Let the number of adults be \( a \) and the number of children be \( c \).
We have two equations based on the problem:
-
The total number of attendees (adults and children) is 500: \[ a + c = 500 \]
-
The total revenue from admissions should be $3,500. Adults are charged $10 and children $5: \[ 10a + 5c = 3500 \]

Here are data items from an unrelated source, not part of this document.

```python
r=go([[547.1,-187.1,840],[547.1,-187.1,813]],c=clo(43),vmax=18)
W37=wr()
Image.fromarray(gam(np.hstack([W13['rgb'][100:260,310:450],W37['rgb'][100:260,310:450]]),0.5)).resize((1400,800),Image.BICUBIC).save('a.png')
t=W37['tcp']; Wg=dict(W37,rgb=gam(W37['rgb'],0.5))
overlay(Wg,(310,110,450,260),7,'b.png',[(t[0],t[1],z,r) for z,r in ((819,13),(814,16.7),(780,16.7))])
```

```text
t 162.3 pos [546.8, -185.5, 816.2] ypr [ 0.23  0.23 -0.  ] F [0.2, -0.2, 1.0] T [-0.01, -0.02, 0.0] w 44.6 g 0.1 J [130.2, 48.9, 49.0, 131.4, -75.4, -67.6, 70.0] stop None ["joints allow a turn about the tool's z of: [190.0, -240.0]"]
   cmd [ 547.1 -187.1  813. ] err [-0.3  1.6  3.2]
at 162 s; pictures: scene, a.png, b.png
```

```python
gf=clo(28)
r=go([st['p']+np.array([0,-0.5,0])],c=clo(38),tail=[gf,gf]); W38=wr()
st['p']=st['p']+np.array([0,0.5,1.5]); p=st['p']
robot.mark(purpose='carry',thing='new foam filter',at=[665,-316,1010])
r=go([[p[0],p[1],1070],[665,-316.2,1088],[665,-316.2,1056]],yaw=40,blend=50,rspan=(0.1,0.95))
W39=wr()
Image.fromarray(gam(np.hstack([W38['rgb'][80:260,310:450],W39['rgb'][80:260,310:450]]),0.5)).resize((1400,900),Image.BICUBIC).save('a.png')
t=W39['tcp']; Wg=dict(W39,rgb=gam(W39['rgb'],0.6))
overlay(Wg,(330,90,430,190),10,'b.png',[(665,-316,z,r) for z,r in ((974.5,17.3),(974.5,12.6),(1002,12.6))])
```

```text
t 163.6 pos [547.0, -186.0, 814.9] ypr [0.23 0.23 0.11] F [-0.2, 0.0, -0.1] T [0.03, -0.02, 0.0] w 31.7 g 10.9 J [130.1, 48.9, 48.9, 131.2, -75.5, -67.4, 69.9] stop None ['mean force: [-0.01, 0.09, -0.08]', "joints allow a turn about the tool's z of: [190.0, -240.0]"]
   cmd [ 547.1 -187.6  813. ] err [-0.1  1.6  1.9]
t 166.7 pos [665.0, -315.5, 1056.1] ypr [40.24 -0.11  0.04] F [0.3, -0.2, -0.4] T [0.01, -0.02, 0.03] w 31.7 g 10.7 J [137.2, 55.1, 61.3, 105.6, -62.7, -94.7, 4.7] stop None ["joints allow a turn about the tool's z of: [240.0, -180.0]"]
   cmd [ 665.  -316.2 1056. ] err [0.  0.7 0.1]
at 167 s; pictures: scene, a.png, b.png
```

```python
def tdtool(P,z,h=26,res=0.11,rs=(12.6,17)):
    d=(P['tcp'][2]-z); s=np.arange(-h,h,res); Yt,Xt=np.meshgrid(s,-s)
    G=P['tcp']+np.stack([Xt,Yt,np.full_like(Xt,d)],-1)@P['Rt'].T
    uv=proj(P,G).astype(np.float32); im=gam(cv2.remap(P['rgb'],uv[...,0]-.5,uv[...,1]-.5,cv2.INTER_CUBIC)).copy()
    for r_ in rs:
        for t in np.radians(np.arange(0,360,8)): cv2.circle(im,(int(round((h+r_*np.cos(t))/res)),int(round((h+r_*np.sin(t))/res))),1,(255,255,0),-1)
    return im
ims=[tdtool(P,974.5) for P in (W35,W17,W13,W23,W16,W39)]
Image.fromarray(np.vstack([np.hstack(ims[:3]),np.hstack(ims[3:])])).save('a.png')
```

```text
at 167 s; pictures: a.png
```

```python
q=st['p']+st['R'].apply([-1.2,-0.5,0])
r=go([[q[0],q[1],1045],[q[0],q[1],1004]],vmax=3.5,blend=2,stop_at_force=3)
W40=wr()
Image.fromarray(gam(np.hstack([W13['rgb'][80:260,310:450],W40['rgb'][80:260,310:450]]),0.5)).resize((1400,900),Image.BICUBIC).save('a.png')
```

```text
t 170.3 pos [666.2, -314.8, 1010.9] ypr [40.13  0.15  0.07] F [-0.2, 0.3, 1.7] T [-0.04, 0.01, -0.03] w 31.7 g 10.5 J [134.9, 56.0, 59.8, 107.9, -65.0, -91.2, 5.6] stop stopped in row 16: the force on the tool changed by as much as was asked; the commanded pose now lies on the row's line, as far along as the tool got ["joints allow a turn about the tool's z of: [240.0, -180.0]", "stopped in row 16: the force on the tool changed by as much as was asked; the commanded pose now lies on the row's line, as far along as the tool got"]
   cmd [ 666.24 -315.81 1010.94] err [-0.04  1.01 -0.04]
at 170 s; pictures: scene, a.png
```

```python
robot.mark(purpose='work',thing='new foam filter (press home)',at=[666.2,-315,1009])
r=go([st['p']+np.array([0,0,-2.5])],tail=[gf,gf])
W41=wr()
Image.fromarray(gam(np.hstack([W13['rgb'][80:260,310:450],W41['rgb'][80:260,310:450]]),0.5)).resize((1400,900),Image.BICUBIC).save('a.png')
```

Now, we have a system of equations:
- \( a + c = 500 \) (1)
- \( 10a + 5c = 3500 \) (2)
We can simplify equation (2) by dividing all terms by 5: \[ 2a + c = 700 \]
Now we have the simplified system:
- \( a + c = 500 \) (1)
- \( 2a + c = 700 \) (3)
Next, we can eliminate \( c \) by subtracting equation (1) from equation (3): \[ (2a + c) - (a + c) = 700 - 500 \] \[ 2a + c - a - c = 200 \] \[ a = 200 \]
Now that we have \( a = 200 \), we can substitute it back into equation (1) to find \( c \): \[ 200 + c = 500 \] \[ c = 500 - 200 \] \[ c = 300 \]
Thus, the number of adults and children that need to attend is:
- Adults: \( 200 \)
- Children: \( 300 \)
To verify, we can check the revenue: \[ 10a + 5c = 10(200) + 5(300) = 2000 + 1500 = 3500 \] And the total attendance: \[ a + c = 200 + 300 = 500 \]
Therefore, the solution is correct. The Kesling Middle School PTA needs 200 adults and 300 children to attend to reach their goal of $3,500.